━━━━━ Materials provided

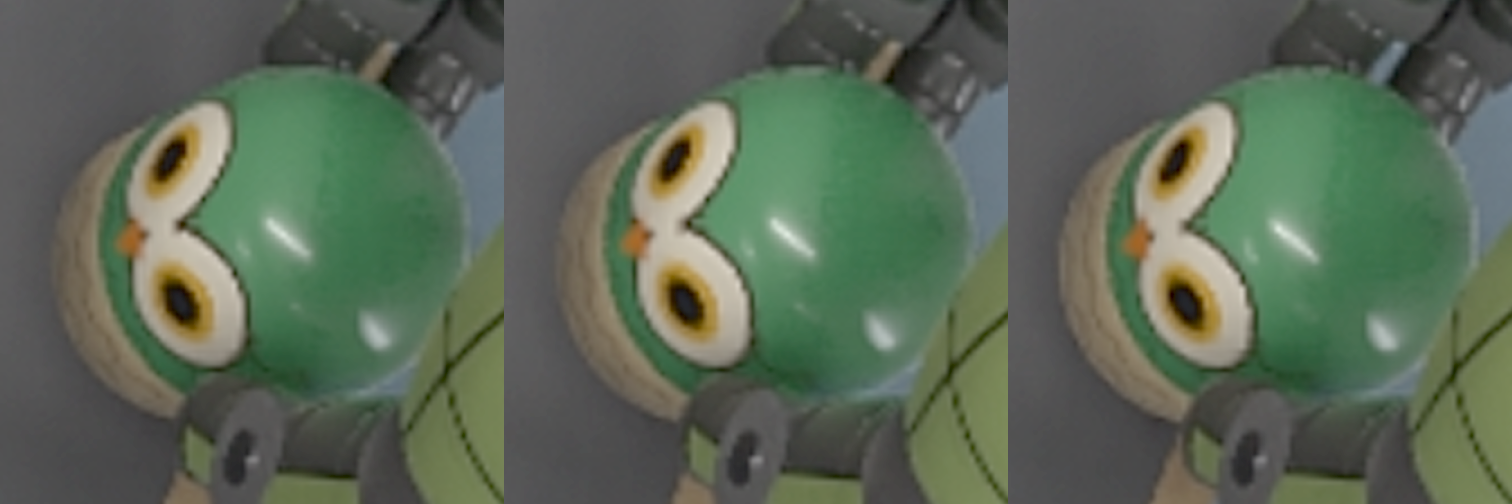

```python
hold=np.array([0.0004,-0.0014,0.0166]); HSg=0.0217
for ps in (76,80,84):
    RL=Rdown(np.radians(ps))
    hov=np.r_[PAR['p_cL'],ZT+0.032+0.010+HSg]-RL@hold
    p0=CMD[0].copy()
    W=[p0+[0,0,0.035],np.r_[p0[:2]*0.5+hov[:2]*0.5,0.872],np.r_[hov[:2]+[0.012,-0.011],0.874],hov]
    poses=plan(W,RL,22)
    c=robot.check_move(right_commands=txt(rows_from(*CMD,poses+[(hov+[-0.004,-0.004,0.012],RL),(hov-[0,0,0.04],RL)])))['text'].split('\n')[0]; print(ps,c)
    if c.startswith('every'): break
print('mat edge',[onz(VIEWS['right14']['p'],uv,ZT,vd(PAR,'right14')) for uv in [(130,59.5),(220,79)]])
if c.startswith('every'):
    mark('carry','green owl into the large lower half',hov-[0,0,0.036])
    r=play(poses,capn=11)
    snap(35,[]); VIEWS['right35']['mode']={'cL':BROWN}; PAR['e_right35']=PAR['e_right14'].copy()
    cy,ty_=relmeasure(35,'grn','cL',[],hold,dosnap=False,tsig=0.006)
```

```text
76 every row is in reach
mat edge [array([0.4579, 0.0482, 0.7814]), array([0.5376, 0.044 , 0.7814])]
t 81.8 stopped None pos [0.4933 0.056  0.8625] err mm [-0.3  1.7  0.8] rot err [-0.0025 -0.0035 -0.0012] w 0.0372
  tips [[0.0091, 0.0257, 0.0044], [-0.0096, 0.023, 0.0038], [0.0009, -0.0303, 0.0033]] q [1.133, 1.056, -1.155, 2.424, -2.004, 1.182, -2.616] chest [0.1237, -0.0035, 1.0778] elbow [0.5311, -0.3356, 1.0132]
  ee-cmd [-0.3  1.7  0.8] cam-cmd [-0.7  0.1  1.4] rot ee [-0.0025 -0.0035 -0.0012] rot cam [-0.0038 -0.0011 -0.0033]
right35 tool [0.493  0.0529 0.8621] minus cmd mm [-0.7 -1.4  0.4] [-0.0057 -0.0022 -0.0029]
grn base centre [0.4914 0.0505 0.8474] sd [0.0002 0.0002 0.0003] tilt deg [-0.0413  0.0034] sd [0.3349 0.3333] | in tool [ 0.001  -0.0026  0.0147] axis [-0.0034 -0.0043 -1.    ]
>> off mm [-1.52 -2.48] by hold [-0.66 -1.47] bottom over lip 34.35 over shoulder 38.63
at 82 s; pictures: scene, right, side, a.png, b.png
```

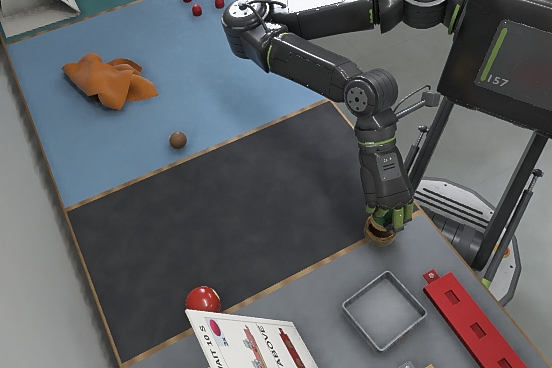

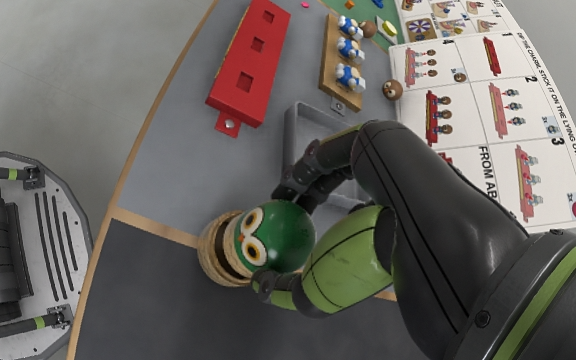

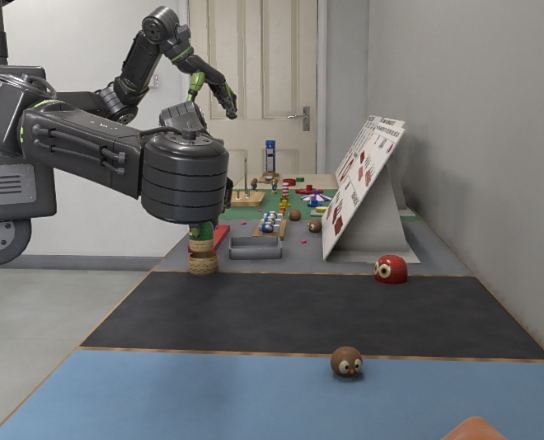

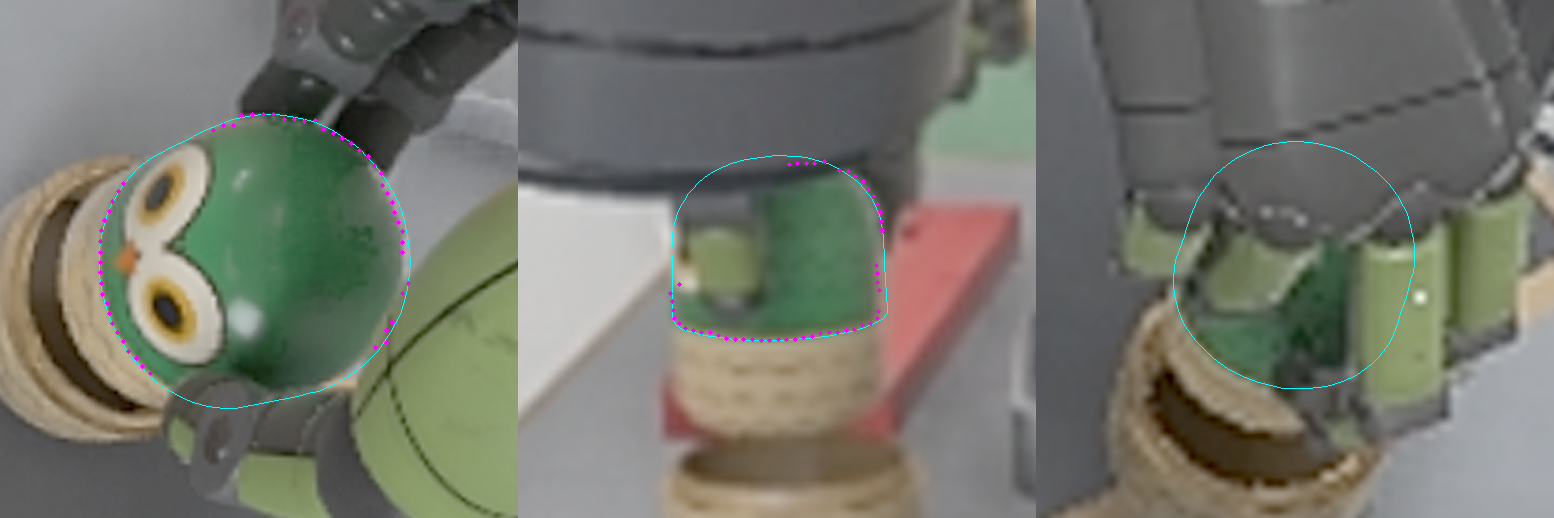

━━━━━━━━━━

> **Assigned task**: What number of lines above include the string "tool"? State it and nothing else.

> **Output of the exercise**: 2